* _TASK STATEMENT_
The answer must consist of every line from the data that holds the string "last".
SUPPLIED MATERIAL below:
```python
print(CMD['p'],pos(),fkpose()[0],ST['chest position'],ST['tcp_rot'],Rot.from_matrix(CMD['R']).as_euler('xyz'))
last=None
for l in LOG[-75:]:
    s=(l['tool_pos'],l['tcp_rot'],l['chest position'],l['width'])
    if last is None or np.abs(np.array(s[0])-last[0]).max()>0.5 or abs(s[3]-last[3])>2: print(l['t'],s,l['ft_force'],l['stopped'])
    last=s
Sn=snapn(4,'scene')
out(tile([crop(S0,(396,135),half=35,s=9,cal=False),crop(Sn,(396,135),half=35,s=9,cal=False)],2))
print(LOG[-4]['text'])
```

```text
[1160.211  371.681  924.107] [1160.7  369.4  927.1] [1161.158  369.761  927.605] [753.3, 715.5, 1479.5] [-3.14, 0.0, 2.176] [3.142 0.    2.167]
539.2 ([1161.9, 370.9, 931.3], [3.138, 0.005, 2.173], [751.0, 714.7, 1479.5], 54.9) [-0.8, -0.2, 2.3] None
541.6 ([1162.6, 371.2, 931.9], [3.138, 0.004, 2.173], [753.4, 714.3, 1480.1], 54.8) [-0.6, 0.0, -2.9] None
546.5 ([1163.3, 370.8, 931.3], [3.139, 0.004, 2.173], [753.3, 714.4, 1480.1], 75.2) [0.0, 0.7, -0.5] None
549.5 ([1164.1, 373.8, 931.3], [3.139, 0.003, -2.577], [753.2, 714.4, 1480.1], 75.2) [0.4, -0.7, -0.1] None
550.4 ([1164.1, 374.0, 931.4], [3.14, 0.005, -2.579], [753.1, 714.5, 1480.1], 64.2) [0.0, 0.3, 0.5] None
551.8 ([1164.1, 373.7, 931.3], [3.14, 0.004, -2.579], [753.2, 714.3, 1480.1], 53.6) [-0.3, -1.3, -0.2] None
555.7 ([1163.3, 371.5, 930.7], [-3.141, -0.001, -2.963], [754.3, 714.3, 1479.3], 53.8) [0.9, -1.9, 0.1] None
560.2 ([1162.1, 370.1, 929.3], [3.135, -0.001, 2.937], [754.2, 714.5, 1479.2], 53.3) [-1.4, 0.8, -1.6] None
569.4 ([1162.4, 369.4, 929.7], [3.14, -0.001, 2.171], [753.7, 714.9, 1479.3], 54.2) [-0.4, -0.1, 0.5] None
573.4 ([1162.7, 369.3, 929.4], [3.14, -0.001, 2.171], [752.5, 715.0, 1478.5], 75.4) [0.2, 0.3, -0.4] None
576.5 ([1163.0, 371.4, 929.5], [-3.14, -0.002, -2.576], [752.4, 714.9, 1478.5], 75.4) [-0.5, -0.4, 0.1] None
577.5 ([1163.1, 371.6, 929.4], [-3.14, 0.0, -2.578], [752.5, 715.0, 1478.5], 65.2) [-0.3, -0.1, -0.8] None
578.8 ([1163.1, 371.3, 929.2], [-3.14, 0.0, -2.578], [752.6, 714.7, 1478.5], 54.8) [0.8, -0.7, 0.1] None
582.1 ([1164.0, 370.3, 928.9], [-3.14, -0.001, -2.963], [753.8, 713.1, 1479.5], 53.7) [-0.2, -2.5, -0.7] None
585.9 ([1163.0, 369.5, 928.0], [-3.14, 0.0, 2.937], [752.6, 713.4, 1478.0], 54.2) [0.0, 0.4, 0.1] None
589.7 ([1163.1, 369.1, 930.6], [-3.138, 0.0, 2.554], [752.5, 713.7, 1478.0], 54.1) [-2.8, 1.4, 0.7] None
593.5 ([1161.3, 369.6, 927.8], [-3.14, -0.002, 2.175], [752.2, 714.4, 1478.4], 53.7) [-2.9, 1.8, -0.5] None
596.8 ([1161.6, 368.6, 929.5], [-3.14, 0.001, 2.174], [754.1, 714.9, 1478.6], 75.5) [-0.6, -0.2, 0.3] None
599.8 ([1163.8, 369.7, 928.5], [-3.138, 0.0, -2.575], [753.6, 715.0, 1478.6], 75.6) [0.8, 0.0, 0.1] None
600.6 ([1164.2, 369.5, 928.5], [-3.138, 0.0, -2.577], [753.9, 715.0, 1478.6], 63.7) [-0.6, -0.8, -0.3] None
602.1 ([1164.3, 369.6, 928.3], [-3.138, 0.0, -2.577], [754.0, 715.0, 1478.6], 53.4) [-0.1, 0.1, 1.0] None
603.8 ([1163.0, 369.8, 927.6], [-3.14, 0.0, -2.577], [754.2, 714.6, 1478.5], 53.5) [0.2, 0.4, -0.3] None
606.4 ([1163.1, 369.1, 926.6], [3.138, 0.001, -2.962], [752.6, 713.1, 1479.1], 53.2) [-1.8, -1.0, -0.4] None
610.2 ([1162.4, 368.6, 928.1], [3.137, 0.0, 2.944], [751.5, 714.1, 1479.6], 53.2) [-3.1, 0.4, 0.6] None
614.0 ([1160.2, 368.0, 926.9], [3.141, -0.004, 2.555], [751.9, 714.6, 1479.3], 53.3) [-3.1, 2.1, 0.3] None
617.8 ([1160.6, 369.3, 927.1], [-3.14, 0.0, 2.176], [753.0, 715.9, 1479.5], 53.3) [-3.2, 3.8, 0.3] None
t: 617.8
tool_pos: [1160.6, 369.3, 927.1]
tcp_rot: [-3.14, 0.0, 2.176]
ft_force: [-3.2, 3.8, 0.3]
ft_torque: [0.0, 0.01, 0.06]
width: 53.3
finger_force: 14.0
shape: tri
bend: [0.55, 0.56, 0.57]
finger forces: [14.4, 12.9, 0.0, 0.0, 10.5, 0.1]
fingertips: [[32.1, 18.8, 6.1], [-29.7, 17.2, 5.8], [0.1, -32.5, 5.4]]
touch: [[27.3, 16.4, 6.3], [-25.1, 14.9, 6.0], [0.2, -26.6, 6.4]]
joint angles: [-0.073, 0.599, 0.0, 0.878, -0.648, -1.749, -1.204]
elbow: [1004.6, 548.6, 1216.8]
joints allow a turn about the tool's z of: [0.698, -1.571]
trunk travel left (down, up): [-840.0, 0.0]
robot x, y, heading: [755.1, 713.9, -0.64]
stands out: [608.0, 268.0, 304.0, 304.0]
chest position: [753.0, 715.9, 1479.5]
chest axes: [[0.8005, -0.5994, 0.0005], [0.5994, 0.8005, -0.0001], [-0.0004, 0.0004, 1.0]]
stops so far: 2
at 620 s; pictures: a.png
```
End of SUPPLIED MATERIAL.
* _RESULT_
last=None
    if last is None or np.abs(np.array(s[0])-last[0]).max()>0.5 or abs(s[3]-last[3])>2: print(l['t'],s,l['ft_force'],l['stopped'])
    last=s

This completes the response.